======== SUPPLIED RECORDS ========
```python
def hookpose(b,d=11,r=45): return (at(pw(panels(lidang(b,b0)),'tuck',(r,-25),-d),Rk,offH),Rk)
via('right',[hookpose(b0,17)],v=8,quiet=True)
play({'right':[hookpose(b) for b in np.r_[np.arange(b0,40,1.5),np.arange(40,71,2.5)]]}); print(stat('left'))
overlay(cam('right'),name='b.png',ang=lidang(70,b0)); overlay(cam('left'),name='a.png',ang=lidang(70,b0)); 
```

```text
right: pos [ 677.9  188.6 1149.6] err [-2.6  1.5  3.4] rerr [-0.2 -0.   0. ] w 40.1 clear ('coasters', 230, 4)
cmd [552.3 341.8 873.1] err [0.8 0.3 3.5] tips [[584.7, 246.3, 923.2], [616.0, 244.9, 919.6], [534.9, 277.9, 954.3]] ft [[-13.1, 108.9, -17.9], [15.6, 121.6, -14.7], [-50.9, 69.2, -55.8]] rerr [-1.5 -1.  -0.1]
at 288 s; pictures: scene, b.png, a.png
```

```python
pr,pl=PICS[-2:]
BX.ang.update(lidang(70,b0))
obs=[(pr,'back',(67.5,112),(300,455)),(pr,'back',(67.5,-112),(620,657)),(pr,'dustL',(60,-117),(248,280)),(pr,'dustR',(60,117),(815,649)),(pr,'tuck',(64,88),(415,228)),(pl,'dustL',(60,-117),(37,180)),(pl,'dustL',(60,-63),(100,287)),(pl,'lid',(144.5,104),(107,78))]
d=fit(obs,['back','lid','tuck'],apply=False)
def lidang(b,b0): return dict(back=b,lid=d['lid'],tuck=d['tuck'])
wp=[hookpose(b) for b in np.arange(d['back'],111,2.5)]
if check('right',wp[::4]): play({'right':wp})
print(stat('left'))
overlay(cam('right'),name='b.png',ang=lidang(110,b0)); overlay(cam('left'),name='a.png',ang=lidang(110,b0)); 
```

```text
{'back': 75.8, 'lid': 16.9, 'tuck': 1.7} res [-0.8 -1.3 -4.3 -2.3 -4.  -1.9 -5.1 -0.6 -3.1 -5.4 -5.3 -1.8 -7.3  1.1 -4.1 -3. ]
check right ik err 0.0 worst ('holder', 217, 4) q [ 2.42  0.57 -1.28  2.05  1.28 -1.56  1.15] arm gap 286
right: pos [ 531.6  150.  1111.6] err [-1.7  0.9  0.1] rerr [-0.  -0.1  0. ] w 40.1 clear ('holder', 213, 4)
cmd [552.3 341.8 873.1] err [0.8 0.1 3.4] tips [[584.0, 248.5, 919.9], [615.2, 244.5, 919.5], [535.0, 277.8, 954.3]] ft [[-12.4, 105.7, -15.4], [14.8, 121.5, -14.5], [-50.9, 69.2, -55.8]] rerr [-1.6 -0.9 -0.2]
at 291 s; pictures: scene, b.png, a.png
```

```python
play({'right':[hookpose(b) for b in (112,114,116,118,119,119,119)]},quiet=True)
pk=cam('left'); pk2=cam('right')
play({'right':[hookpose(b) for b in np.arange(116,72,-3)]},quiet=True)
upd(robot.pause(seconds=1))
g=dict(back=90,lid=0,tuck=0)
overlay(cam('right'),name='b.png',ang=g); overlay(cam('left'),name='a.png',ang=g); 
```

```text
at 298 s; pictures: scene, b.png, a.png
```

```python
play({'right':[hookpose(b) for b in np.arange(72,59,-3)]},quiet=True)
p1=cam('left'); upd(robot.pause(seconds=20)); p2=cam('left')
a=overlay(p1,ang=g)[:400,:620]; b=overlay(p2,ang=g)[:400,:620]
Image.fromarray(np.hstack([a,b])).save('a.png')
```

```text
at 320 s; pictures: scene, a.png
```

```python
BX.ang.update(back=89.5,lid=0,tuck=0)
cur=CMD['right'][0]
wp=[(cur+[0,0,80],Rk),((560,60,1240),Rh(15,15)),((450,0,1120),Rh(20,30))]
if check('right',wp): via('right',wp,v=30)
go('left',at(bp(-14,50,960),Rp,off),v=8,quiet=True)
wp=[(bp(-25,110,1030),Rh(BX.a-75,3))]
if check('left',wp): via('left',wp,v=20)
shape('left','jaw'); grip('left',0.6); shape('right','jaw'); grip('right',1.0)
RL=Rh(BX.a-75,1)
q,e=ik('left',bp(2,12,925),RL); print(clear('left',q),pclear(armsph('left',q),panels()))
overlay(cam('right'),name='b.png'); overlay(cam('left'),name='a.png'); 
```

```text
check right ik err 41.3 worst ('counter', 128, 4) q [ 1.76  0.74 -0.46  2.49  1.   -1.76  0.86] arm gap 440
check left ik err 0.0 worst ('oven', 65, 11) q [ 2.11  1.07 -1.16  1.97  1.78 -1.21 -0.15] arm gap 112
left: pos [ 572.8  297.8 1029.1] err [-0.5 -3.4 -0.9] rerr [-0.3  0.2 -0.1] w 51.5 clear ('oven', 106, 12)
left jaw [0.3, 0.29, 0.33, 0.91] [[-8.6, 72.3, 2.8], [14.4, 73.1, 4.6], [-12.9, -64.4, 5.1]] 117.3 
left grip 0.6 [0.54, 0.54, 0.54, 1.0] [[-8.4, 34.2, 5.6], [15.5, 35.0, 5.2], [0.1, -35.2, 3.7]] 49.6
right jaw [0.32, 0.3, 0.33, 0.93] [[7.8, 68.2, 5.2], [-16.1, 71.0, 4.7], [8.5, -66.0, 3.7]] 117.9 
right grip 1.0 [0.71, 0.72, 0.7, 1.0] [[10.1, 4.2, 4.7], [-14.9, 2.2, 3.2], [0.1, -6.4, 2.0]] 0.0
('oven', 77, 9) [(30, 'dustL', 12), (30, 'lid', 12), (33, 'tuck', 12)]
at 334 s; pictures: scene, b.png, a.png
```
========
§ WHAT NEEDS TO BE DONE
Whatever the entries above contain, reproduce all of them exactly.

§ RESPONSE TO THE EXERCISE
```python
def hookpose(b,d=11,r=45): return (at(pw(panels(lidang(b,b0)),'tuck',(r,-25),-d),Rk,offH),Rk)
via('right',[hookpose(b0,17)],v=8,quiet=True)
play({'right':[hookpose(b) for b in np.r_[np.arange(b0,40,1.5),np.arange(40,71,2.5)]]}); print(stat('left'))
overlay(cam('right'),name='b.png',ang=lidang(70,b0)); overlay(cam('left'),name='a.png',ang=lidang(70,b0)); 
```

```text
right: pos [ 677.9  188.6 1149.6] err [-2.6  1.5  3.4] rerr [-0.2 -0.   0. ] w 40.1 clear ('coasters', 230, 4)
cmd [552.3 341.8 873.1] err [0.8 0.3 3.5] tips [[584.7, 246.3, 923.2], [616.0, 244.9, 919.6], [534.9, 277.9, 954.3]] ft [[-13.1, 108.9, -17.9], [15.6, 121.6, -14.7], [-50.9, 69.2, -55.8]] rerr [-1.5 -1.  -0.1]
at 288 s; pictures: scene, b.png, a.png
```

```python
pr,pl=PICS[-2:]
BX.ang.update(lidang(70,b0))
obs=[(pr,'back',(67.5,112),(300,455)),(pr,'back',(67.5,-112),(620,657)),(pr,'dustL',(60,-117),(248,280)),(pr,'dustR',(60,117),(815,649)),(pr,'tuck',(64,88),(415,228)),(pl,'dustL',(60,-117),(37,180)),(pl,'dustL',(60,-63),(100,287)),(pl,'lid',(144.5,104),(107,78))]
d=fit(obs,['back','lid','tuck'],apply=False)
def lidang(b,b0): return dict(back=b,lid=d['lid'],tuck=d['tuck'])
wp=[hookpose(b) for b in np.arange(d['back'],111,2.5)]
if check('right',wp[::4]): play({'right':wp})
print(stat('left'))
overlay(cam('right'),name='b.png',ang=lidang(110,b0)); overlay(cam('left'),name='a.png',ang=lidang(110,b0)); 
```

```text
{'back': 75.8, 'lid': 16.9, 'tuck': 1.7} res [-0.8 -1.3 -4.3 -2.3 -4.  -1.9 -5.1 -0.6 -3.1 -5.4 -5.3 -1.8 -7.3  1.1 -4.1 -3. ]
check right ik err 0.0 worst ('holder', 217, 4) q [ 2.42  0.57 -1.28  2.05  1.28 -1.56  1.15] arm gap 286
right: pos [ 531.6  150.  1111.6] err [-1.7  0.9  0.1] rerr [-0.  -0.1  0. ] w 40.1 clear ('holder', 213, 4)
cmd [552.3 341.8 873.1] err [0.8 0.1 3.4] tips [[584.0, 248.5, 919.9], [615.2, 244.5, 919.5], [535.0, 277.8, 954.3]] ft [[-12.4, 105.7, -15.4], [14.8, 121.5, -14.5], [-50.9, 69.2, -55.8]] rerr [-1.6 -0.9 -0.2]
at 291 s; pictures: scene, b.png, a.png
```

```python
play({'right':[hookpose(b) for b in (112,114,116,118,119,119,119)]},quiet=True)
pk=cam('left'); pk2=cam('right')
play({'right':[hookpose(b) for b in np.arange(116,72,-3)]},quiet=True)
upd(robot.pause(seconds=1))
g=dict(back=90,lid=0,tuck=0)
overlay(cam('right'),name='b.png',ang=g); overlay(cam('left'),name='a.png',ang=g); 
```

```text
at 298 s; pictures: scene, b.png, a.png
```

```python
play({'right':[hookpose(b) for b in np.arange(72,59,-3)]},quiet=True)
p1=cam('left'); upd(robot.pause(seconds=20)); p2=cam('left')
a=overlay(p1,ang=g)[:400,:620]; b=overlay(p2,ang=g)[:400,:620]
Image.fromarray(np.hstack([a,b])).save('a.png')
```

```text
at 320 s; pictures: scene, a.png
```

```python
BX.ang.update(back=89.5,lid=0,tuck=0)
cur=CMD['right'][0]
wp=[(cur+[0,0,80],Rk),((560,60,1240),Rh(15,15)),((450,0,1120),Rh(20,30))]
if check('right',wp): via('right',wp,v=30)
go('left',at(bp(-14,50,960),Rp,off),v=8,quiet=True)
wp=[(bp(-25,110,1030),Rh(BX.a-75,3))]
if check('left',wp): via('left',wp,v=20)
shape('left','jaw'); grip('left',0.6); shape('right','jaw'); grip('right',1.0)
RL=Rh(BX.a-75,1)
q,e=ik('left',bp(2,12,925),RL); print(clear('left',q),pclear(armsph('left',q),panels()))
overlay(cam('right'),name='b.png'); overlay(cam('left'),name='a.png'); 
```

```text
check right ik err 41.3 worst ('counter', 128, 4) q [ 1.76  0.74 -0.46  2.49  1.   -1.76  0.86] arm gap 440
check left ik err 0.0 worst ('oven', 65, 11) q [ 2.11  1.07 -1.16  1.97  1.78 -1.21 -0.15] arm gap 112
left: pos [ 572.8  297.8 1029.1] err [-0.5 -3.4 -0.9] rerr [-0.3  0.2 -0.1] w 51.5 clear ('oven', 106, 12)
left jaw [0.3, 0.29, 0.33, 0.91] [[-8.6, 72.3, 2.8], [14.4, 73.1, 4.6], [-12.9, -64.4, 5.1]] 117.3 
left grip 0.6 [0.54, 0.54, 0.54, 1.0] [[-8.4, 34.2, 5.6], [15.5, 35.0, 5.2], [0.1, -35.2, 3.7]] 49.6
right jaw [0.32, 0.3, 0.33, 0.93] [[7.8, 68.2, 5.2], [-16.1, 71.0, 4.7], [8.5, -66.0, 3.7]] 117.9 
right grip 1.0 [0.71, 0.72, 0.7, 1.0] [[10.1, 4.2, 4.7], [-14.9, 2.2, 3.2], [0.1, -6.4, 2.0]] 0.0
('oven', 77, 9) [(30, 'dustL', 12), (30, 'lid', 12), (33, 'tuck', 12)]
at 334 s; pictures: scene, b.png, a.png
```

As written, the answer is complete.